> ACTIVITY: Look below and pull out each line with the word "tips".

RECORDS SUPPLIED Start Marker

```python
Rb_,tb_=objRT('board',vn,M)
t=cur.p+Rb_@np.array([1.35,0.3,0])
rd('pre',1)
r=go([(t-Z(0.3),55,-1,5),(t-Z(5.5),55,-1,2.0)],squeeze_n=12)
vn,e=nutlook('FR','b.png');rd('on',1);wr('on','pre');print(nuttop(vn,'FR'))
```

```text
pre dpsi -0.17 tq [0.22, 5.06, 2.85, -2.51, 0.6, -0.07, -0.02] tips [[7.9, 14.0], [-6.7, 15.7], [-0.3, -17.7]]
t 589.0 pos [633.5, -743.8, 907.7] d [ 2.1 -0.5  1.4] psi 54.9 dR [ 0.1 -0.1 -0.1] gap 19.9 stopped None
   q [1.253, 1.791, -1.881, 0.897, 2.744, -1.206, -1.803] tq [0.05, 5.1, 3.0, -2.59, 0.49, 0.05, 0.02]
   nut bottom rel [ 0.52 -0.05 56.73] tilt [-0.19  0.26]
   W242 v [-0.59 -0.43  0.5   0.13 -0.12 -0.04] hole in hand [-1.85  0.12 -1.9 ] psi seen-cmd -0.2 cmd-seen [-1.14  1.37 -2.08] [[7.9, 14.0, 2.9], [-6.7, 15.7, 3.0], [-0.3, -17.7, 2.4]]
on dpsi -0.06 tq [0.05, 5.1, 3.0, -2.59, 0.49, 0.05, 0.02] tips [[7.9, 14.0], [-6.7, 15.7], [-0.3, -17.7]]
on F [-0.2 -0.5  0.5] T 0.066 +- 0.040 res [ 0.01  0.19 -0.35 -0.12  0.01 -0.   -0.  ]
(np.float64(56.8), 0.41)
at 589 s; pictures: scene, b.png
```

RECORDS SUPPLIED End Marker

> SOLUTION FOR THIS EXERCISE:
pre dpsi -0.17 tq [0.22, 5.06, 2.85, -2.51, 0.6, -0.07, -0.02] tips [[7.9, 14.0], [-6.7, 15.7], [-0.3, -17.7]]
on dpsi -0.06 tq [0.05, 5.1, 3.0, -2.59, 0.49, 0.05, 0.02] tips [[7.9, 14.0], [-6.7, 15.7], [-0.3, -17.7]]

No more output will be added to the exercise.